Ide beberapa tahun lalu untuk bergeser basecamp dari Saigon ke Bangkok, cukup berhasil menggerakkan trip-trip di sekitar Indochina. Namun Bangkok lebih cocok untuk dipakai basecamp backpackeran daripada dunia outdoor. Kini tiba saatnya kembali ke khittah yaitu dunia outdoor.
“Geus waktu na ka Kathmandu,” seloroh Kuphil kala kumpul-kumpul di cafe Farrel.
“Padahal sabaraha taun katukang basa Air Asia jeung Malindo keur promo,” Dudung sedikit berandai-andai.
“Kalem.. da arus perjalanan mah pasti kaditu,” ujar Bar berfilosofis. Ibarat permanan catur, yang penting adalah membangun perkembangan buah-buah catur menguasai petak per petak.
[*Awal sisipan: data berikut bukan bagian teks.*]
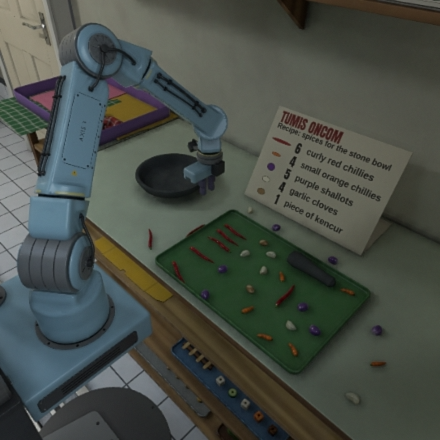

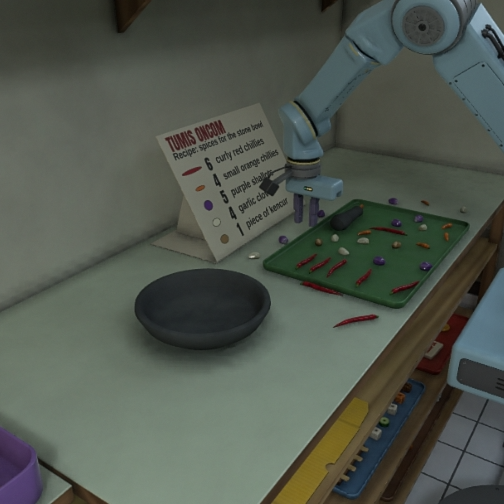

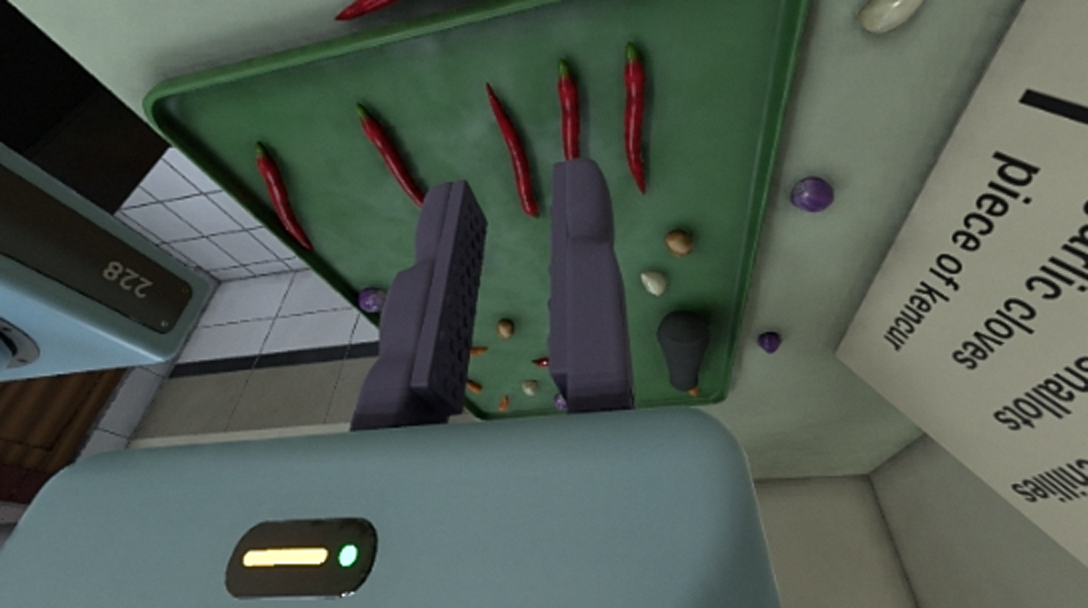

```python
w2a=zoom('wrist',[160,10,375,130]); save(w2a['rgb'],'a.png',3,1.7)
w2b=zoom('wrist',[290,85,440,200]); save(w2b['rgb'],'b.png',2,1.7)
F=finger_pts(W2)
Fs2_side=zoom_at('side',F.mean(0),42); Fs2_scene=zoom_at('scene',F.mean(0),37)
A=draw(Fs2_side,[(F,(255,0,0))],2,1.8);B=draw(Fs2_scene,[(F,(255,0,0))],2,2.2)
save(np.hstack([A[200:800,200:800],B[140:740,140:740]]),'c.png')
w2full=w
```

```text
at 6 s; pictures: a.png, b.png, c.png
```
Tak perlu buru-buru mengirimkan perwira berat ke medan tempur, karena tanpa didukung infantri yang memadai hanya akan terpukul mundur kembali.
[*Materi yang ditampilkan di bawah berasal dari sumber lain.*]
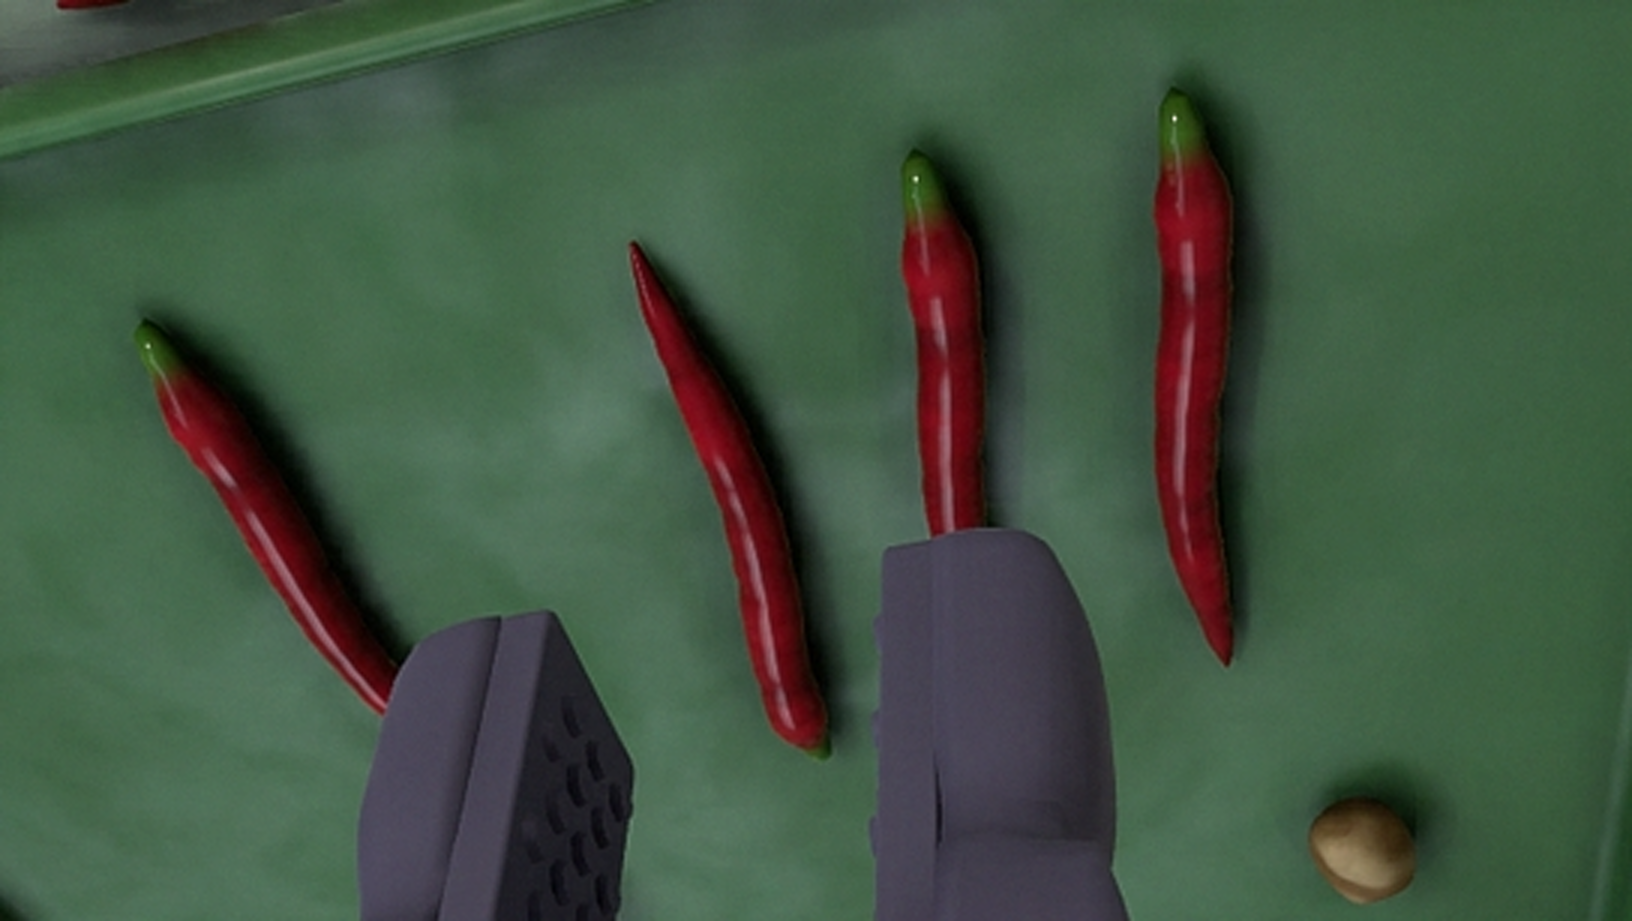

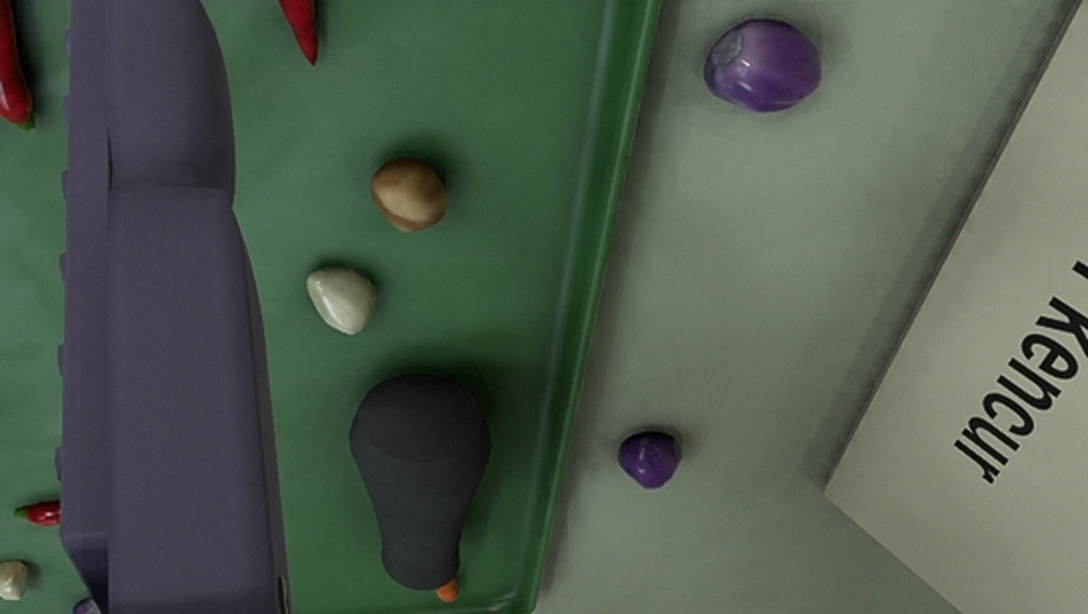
Banyak yang sudah mendahului ke Kathmandu bahkan jalan-jalan di pegunungan bersalju Himalaya, namun ibarat pergerakan Himalayan tactic dalam sebuah ekspedisi mereka tak merasa perlu buru-buru kesana melainkan lebih suka menyamankan diri di kawasan Indochina dulu. Bahkan kini pun, bukan pegunungan Himalaya yang menjadi incaran melainkan hanya kota Kathmandu yang jadi sasaran. Protapnya seperti biasa, mencari pijakan yang kuat sebelum benar-benar menjadikan Kathmandu basecamp berikutnya. Tipe perjalanan the pack bukanlah pergi ke suatu tempat yang jauh lalu tak kembali lagi melainkan vini vidi vici.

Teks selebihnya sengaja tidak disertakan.